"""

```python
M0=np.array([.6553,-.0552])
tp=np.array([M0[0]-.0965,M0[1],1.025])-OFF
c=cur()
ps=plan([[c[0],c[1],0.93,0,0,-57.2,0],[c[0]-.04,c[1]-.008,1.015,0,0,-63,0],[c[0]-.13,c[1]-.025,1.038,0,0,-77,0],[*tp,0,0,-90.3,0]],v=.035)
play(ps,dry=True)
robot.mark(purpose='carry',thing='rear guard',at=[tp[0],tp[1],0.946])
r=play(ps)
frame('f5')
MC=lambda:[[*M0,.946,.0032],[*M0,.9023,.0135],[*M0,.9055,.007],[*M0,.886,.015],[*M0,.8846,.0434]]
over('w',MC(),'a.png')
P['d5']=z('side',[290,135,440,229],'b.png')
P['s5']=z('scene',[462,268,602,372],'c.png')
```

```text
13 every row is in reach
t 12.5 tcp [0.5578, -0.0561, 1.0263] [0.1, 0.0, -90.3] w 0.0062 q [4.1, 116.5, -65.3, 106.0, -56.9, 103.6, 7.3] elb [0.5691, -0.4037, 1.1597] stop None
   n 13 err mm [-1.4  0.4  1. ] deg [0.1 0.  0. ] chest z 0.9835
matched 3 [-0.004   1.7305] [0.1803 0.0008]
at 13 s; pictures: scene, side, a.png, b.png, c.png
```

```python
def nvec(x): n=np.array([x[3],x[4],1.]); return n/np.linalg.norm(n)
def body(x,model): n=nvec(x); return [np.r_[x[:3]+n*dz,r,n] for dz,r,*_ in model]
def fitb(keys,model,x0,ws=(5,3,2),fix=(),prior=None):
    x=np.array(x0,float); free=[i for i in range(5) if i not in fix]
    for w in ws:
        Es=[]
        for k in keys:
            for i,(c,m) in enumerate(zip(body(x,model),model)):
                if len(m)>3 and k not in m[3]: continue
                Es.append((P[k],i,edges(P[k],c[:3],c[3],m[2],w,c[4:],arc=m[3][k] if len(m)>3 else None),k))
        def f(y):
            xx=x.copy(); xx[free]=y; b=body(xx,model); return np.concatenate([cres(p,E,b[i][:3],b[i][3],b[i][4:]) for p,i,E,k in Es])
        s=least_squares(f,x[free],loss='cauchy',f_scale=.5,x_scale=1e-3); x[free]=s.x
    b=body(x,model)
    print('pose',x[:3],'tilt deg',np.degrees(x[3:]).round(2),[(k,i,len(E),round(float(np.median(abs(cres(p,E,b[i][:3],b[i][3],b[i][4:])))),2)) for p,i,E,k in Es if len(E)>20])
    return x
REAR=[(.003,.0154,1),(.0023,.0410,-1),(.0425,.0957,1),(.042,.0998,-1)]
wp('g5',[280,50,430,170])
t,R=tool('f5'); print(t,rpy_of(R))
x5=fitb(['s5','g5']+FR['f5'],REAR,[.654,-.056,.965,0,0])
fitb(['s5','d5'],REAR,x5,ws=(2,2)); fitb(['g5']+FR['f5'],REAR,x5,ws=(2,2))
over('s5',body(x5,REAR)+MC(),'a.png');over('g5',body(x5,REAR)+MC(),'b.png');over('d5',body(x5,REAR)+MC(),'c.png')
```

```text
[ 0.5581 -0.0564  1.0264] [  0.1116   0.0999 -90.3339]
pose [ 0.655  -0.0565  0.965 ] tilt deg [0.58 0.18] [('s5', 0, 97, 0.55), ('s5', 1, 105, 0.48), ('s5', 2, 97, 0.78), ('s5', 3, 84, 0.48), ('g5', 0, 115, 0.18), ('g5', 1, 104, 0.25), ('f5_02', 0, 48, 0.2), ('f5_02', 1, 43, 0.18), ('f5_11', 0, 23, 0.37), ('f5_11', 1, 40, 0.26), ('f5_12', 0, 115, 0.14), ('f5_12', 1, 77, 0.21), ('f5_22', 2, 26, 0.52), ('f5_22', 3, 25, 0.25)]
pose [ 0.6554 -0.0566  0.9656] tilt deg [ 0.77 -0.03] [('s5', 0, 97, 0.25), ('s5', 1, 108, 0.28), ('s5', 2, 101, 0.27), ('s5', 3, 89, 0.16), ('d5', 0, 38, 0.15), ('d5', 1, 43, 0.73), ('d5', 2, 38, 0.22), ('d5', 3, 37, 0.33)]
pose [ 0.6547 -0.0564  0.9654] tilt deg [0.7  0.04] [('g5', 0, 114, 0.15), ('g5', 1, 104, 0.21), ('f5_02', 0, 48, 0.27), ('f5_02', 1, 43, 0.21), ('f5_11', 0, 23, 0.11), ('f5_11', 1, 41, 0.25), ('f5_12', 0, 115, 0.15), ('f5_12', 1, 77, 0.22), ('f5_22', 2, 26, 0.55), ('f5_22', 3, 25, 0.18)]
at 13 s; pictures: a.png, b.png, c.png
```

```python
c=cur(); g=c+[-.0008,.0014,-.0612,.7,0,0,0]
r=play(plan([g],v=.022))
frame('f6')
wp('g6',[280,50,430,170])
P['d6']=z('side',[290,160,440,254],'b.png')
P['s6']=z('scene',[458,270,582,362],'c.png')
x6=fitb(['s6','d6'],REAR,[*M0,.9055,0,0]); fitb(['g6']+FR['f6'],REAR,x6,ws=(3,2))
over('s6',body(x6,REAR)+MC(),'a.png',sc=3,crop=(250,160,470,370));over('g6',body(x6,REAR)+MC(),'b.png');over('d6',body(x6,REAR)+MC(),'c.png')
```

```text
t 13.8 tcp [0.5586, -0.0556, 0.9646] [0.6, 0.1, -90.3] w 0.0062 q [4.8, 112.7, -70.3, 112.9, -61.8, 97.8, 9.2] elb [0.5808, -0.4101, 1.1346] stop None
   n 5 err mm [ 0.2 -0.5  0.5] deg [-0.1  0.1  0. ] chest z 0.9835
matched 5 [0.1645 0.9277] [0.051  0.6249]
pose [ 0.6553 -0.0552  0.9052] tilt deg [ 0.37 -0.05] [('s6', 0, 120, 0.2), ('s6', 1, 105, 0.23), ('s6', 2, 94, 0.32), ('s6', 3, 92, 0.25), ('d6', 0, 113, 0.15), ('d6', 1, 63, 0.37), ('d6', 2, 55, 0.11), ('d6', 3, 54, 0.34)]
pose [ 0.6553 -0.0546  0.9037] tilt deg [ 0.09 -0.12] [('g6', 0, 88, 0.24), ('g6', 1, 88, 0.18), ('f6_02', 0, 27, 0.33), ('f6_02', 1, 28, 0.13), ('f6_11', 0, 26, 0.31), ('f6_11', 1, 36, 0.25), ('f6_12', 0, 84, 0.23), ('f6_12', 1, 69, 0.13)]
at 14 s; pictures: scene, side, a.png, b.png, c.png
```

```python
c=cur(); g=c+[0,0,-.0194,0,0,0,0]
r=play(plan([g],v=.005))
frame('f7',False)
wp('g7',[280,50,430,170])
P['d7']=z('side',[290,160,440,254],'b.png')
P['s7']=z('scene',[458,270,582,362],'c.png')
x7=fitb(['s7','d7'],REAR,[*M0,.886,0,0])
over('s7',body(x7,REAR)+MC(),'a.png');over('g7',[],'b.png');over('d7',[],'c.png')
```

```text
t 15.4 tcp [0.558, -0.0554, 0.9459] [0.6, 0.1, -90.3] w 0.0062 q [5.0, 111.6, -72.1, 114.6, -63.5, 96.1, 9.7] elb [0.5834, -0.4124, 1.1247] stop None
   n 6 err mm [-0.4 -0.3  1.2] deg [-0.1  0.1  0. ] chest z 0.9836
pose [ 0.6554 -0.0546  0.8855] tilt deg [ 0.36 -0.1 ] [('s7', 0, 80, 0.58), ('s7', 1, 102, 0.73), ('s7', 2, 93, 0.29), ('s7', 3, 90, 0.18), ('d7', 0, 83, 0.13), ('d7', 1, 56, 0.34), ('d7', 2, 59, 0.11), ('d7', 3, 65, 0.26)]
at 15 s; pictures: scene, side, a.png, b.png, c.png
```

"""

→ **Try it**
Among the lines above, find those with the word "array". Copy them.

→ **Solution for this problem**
M0=np.array([.6553,-.0552])
tp=np.array([M0[0]-.0965,M0[1],1.025])-OFF
def nvec(x): n=np.array([x[3],x[4],1.]); return n/np.linalg.norm(n)
    x=np.array(x0,float); free=[i for i in range(5) if i not in fix]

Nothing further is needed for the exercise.